His phone vibrates. As he reaches for it, I raise my eyebrows. In return, John gives me an exaggerated eye roll.

It’s our fourth session together, and I’ve started to form some initial impressions. I get the sense that, despite all the people surrounding him, John is desperately isolated—and that this is by design. Something in his life has made getting close seem dangerous, so dangerous that he does everything in his power to prevent it. His arsenal is effective: He insults me, goes on long tangents, changes the subject, and interrupts whenever I attempt to speak. But unless I can find a way to get past his defenses, we’ll have no chance of making headway.

One of these defenses is his cell phone.

Last week, after John began texting in session, I brought his attention to my experience of feeling dismissed when he texts. This is called working in the here-and-now. Instead of focusing on a patient’s stories from the outside world, the here-and-now is about what’s occurring in the room. You can bet that whatever a patient does with his therapist, he also does with others, and I wanted John to begin to see the impact he had on people. I knew I ran the risk of pushing too far too soon, but I remembered a detail about his earlier therapy: It had lasted just three sessions, exactly where we were.

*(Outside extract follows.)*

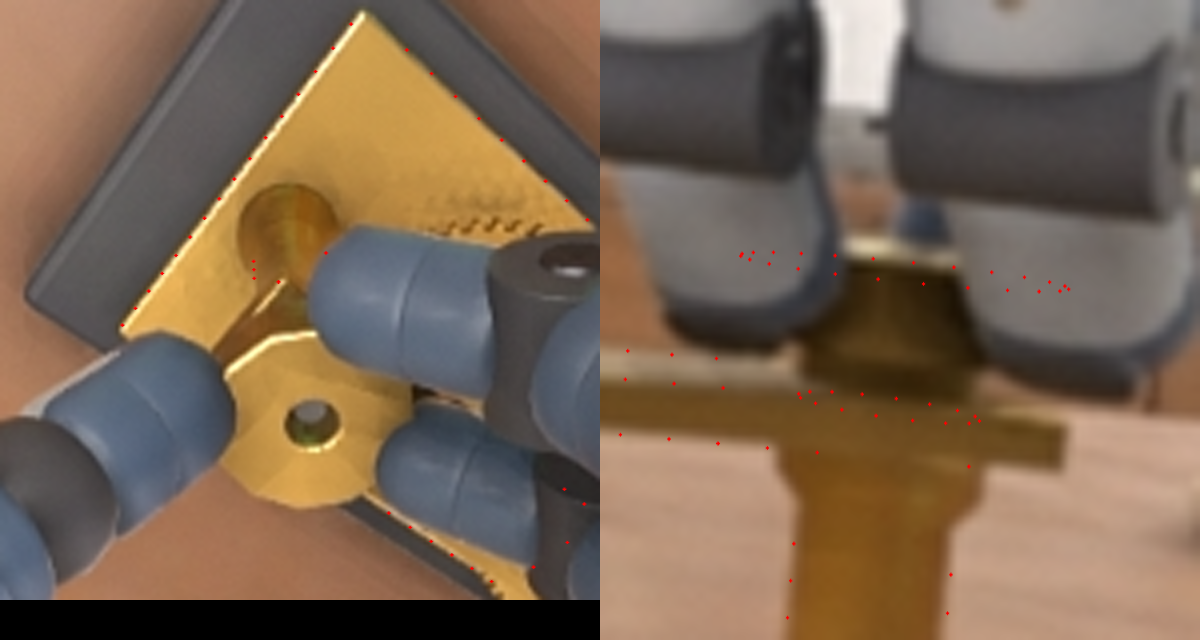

I didn’t know how long I’d have with him.

I was guessing that John had left his previous therapist for one of two reasons: either she didn’t call him on his bullshit, which makes patients feel unsafe, like children whose parents don’t hold them accountable; or she did call him on his bullshit, but she moved too fast and committed the same mistake I was potentially about to make. I was willing to risk it, though. I wanted John to feel comfortable in therapy but not so comfortable that I wasn’t helping him.

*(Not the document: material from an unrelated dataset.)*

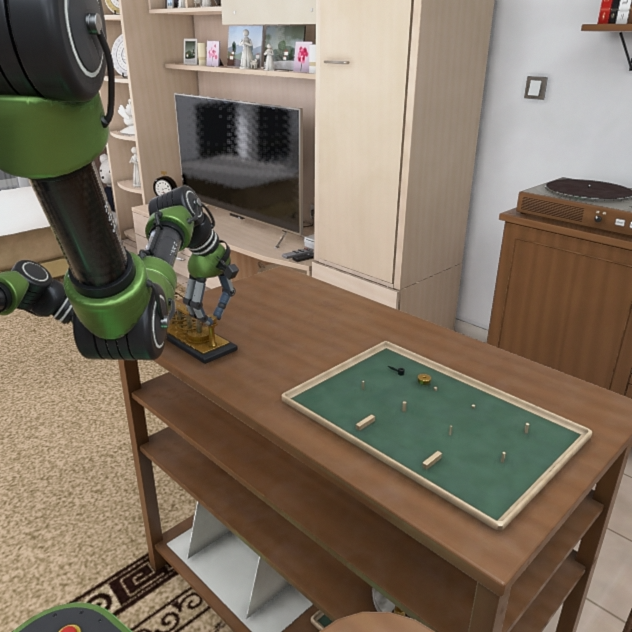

Above all, I didn’t want to fall into the trap that Buddhists call idiot compassion—an apt phrase, given John’s worldview. In idiot compassion, you avoid rocking the boat to spare people’s feelings, even though the boat needs rocking and your compassion ends up being more harmful than your honesty. People do this with teenagers, spouses, addicts, even themselves. Its opposite is wise compassion, which means caring about the person but also giving him or her a loving truth bomb when needed.

“You know, John,” I’d said the week before as he texted away, “I’m curious if you have any reaction to my feeling dismissed when you do this.”

He held up a finger—Hang on—but continued to text. When he finished, he looked up at me. “Sorry, what was I saying?”